La primera advertencia fue hecha en el copete: no hay ánimo de meter púas en la relación política de dos países del Mercosur sino todo lo contrario. No hay intención de gastar con el clásico de la Copa del Mundo: «Brasil, decime que se siente…». No. Es un valor entendido que se debe trabajar más […]

La primera advertencia fue hecha en el copete: no hay ánimo de meter púas en la relación política de dos países del Mercosur sino todo lo contrario. No hay intención de gastar con el clásico de la Copa del Mundo: «Brasil, decime que se siente…».

No. Es un valor entendido que se debe trabajar más por la integración latinoamericana y por las mejores relaciones con quien es el líder de la región no sólo por su peso económico y político.

La segunda advertencia es que el juzgamiento de los genocidas que asolaron la región en los ’70 de la mano de las dictaduras militares-cívicas y con el «plan Cóndor» acordado con la CIA y Washington, no es nada fácil.

Por algo en Argentina, que es líder en la materia, hubo años sin juicios contra delitos de lesa humanidad. Habían sido frenados por las leyes alfonsinistas del «Punto Final» y la «Obediencia Debida», y por los indultos menemistas a los jefes del terrorismo de Estado.
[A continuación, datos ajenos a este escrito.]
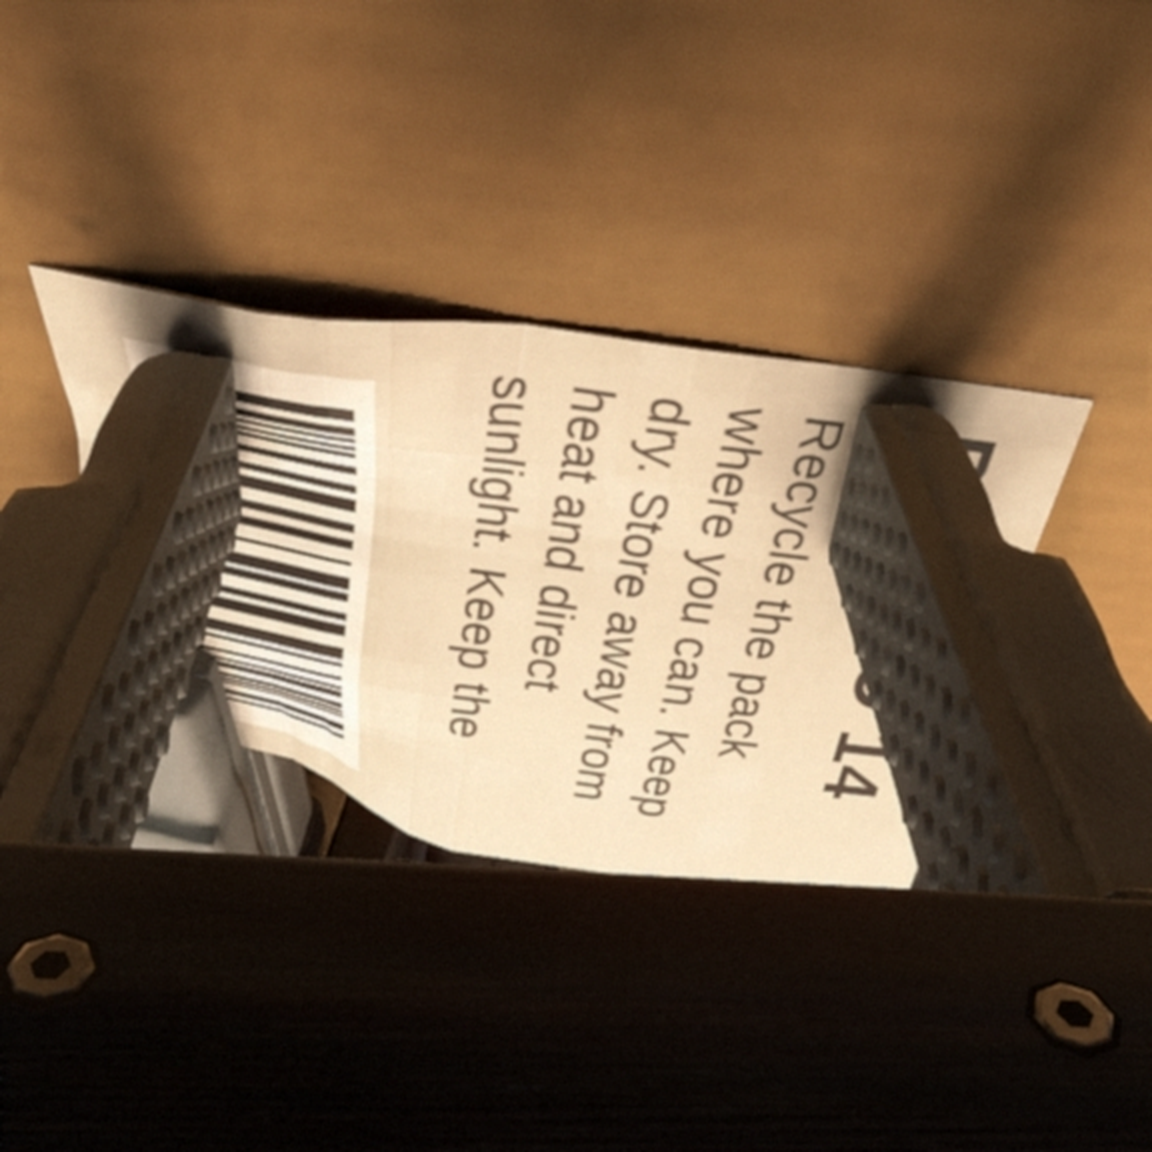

La diferencia está en que en Argentina esa impunidad fue derrotada por la acción desde abajo de las organizaciones de derechos humanos y demás organizaciones sociales y políticas, con mucha movilización, sin importar los años transcurridos. Por caso, las extraordinarias movilizaciones del 24 de marzo de 1996, al cumplirse veinte años del golpe militar. Y ese torrente social, que alguna vez fue un bravo pero pequeño arroyito, con las Madres y Abuelas en relativa soledad, terminó socavando las bases de sustentación de la impunidad, cuando se produjo el crac económico y político en diciembre de 2001. Con la llegada del gobierno kirchnerista en 2003 y su consolidación en 2005, esa corriente de las bases fue ayudada por el empuje estatal, por arriba, y juntos hicieron posible tantos juicios y condenas.

Algunos números son ilustrativos. En 2011 concluyeron 14 juicios por violaciones a los derechos humanos y siguen sustanciándose otros 17. El más reciente finalizado, «Vesubio II», arrojó otras cuatro condenas a perpetuas, con lo que el total de genocidas condenados subió a 563.

Sin ninguna soberbia, y con muchos límites subsistentes en las violaciones a los derechos actuales («gatillo fácil» policial, desaparición de Julio López, «Código de faltas», SIDE, pobreza, falta de vivienda, etc), hay que destacar esa excelente nota en el juzgamiento de los crímenes dictatoriales.

Golpistas de Brasil

En Brasil se sentó cátedra en golpes de Estado, pues el suyo fue propinado en 1964 y el régimen antidemocrático duró veintiún años. En Argentina la resistencia popular hizo que el golpe de 1966 de Onganía, continuado por Levingston y Lanusse, debiera interrumpirse en 1973. Y allí sí, en 1976, se sufrió una dictadura, dura.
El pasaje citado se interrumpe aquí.